Ao deixar o comando da pasta, ministra Marina destaca avanços na política ambiental, ampliação de recursos e continuidade da agenda sob liderança de João Paulo Capobianco

A transição no comando do Ministério do Meio Ambiente e Mudança do Clima (MMA) foi marcada, nesta semana, por um balanço das ações implementadas desde 2023 e pela sinalização de continuidade das políticas ambientais no governo federal. Ao se despedir do cargo, a ministra Marina Silva destacou a reconstrução institucional da pasta, a queda do desmatamento e a ampliação de investimentos como pilares da gestão.
O ministério passa a ser comandado por João Paulo Ribeiro Capobianco, que já atuava como secretário-executivo e teve participação direta na execução das políticas ambientais. Segundo a ex-ministra, a mudança representa “o início de um novo ciclo dentro da mesma agenda”, com foco na continuidade das ações.
Durante a coletiva, foi ressaltado que, ao assumir a pasta em 2023, a gestão encontrou uma estrutura fragilizada, que exigiu recomposição técnica, administrativa e orçamentária. Desde então, foram incorporados mais de 1,5 mil servidores a órgãos vinculados, como Ibama, ICMBio e Jardim Botânico do Rio de Janeiro. O orçamento do ministério também foi ampliado em 120%, passando de R$ 865 milhões em 2022 para R$ 1,9 bilhão em 2025.
A estratégia adotada se baseou em quatro diretrizes: controle e participação social, fortalecimento do Sistema Nacional do Meio Ambiente, promoção do desenvolvimento sustentável e integração da política ambiental a outras áreas do governo.
Queda do desmatamento e reforço na fiscalização
Entre os principais resultados apresentados está a redução do desmatamento. Em 2025, houve queda de 50% na Amazônia e de 32,3% no Cerrado em comparação com 2022, o que evitou a emissão de 733,9 milhões de toneladas de CO₂ equivalente. No período mais recente de monitoramento, entre agosto de 2025 e fevereiro de 2026, os índices continuaram em queda.
O avanço foi atribuído ao fortalecimento das ações de fiscalização e à retomada de políticas públicas. As operações do Ibama cresceram 80% na Amazônia, enquanto as do ICMBio aumentaram 24%. As áreas embargadas também tiveram expansão, assim como o combate à mineração ilegal, que resultou na redução de 50% da área afetada.
Além disso, foram implementados planos de prevenção e controle do desmatamento em todos os biomas, com apoio de diferentes órgãos federais e forças de segurança.
Investimentos e nova agenda climática
No campo do financiamento climático, o ministério destacou uma mudança de escala nos recursos mobilizados. Instrumentos como o Fundo Clima e o programa Eco Invest somaram R$ 179 bilhões desde 2023. O Fundo Amazônia também teve papel relevante no financiamento de ações de fiscalização e projetos sustentáveis.
A política climática foi reforçada com a nova Contribuição Nacionalmente Determinada (NDC), que estabelece meta de redução de 59% a 67% das emissões de gases de efeito estufa até 2035, em relação a 2005. O Plano Clima passou a orientar as ações do país, incluindo medidas de mitigação e adaptação.
Bioeconomia e desenvolvimento sustentável
Outro eixo destacado foi o avanço da bioeconomia como estratégia de desenvolvimento.
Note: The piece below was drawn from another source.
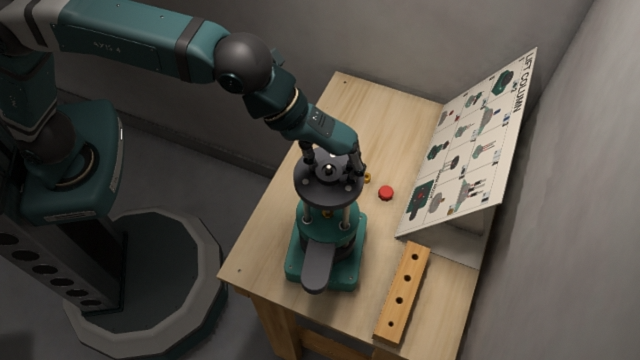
A criação de uma secretaria específica e o lançamento do Plano Nacional de Desenvolvimento da Bioeconomia estruturaram ações voltadas à produção sustentável.
Programas sociais e econômicos também foram ampliados, com destaque para o Bolsa Verde, que atende mais de 81 mil famílias, e iniciativas de apoio a cooperativas e comunidades tradicionais. A lógica, segundo a gestão, é tornar a floresta em pé mais rentável do que sua degradação.
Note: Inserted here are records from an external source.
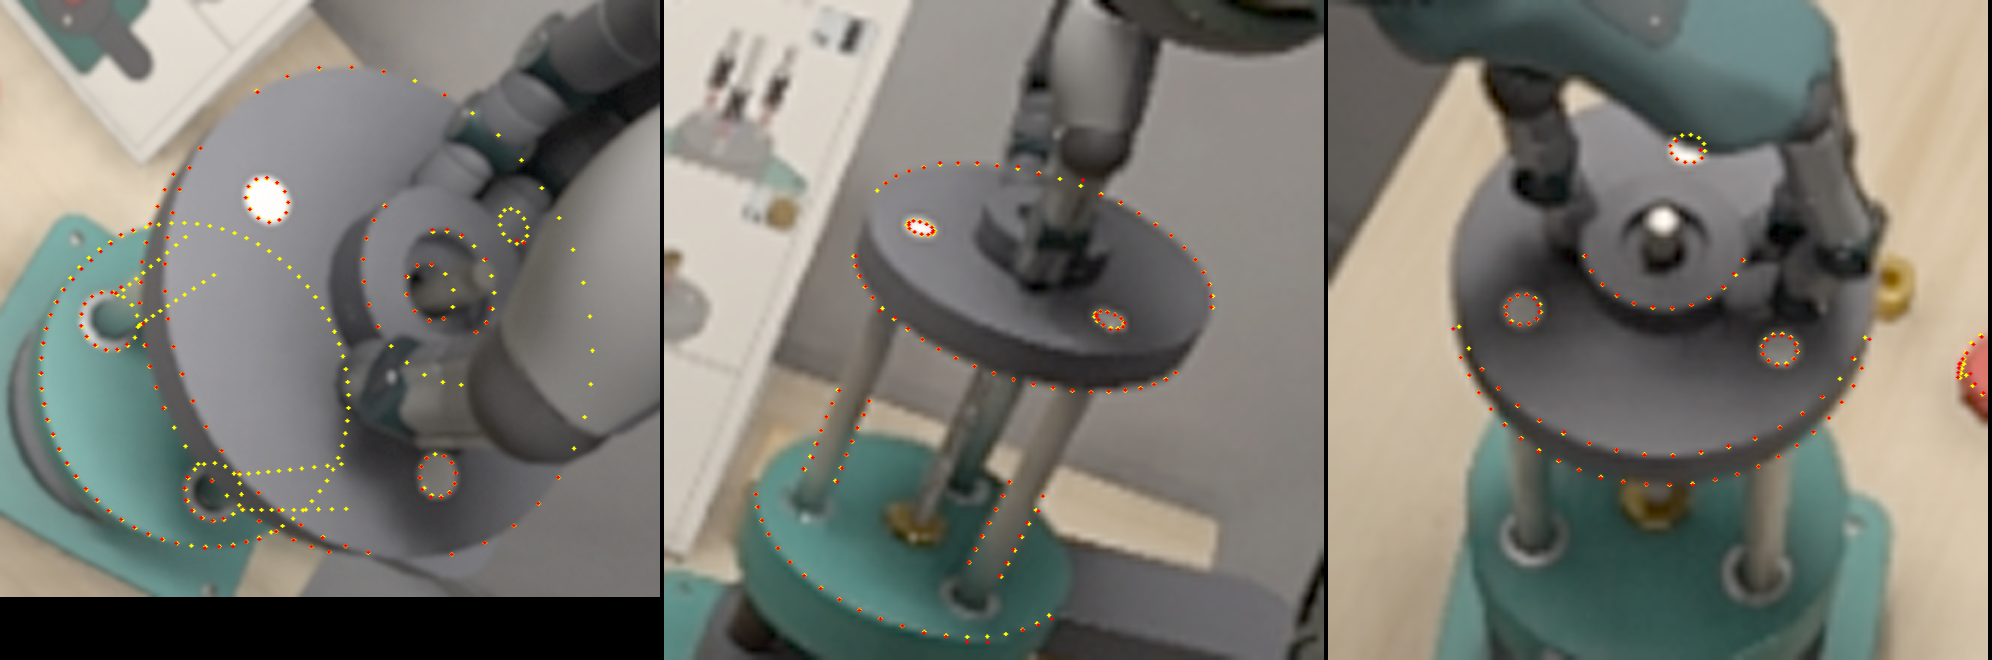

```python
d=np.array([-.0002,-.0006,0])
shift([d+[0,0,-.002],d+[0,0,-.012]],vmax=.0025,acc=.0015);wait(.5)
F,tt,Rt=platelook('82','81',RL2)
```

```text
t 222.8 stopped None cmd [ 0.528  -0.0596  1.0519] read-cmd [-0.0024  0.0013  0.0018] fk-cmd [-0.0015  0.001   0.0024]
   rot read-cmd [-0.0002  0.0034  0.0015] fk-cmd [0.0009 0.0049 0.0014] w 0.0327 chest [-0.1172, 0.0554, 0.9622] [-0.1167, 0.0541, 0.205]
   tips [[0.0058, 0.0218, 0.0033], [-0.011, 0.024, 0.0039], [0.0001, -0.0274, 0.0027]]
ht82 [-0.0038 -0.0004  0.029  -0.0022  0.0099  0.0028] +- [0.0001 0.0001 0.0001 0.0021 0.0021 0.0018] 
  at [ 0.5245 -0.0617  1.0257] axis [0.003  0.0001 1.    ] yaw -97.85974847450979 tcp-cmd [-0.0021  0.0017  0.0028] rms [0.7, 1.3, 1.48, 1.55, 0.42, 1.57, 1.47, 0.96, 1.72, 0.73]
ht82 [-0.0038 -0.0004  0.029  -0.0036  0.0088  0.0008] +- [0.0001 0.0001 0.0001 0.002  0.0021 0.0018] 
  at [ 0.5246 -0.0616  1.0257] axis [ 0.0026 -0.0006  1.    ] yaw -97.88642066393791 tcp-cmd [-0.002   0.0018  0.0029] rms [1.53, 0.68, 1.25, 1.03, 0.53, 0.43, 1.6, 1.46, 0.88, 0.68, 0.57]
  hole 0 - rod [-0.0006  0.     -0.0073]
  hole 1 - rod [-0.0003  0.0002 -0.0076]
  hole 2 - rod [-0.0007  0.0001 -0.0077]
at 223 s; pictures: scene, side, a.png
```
Conservação, restauração e agenda urbana
Na área de conservação, foram criadas e ampliadas 19 unidades de conservação, somando mais de 1,7 milhão de hectares. O país também avançou na restauração ambiental, com 3,4 milhões de hectares em recuperação.
Outras ações incluem a ampliação do monitoramento da qualidade do ar, avanços na gestão de resíduos sólidos e políticas voltadas à proteção animal.
Continuidade e desafio climático
Ao encerrar o discurso, a ex-ministra reforçou que os resultados obtidos demonstram a compatibilidade entre preservação ambiental e crescimento econômico. Segundo ela, o desafio agora é consolidar os avanços e manter a trajetória de redução do desmatamento e de enfrentamento à emergência climática.
A nova gestão assume com a missão de dar continuidade às políticas e aprofundar a agenda ambiental, em um contexto de crescente pressão internacional por resultados e de intensificação dos impactos das mudanças climáticas.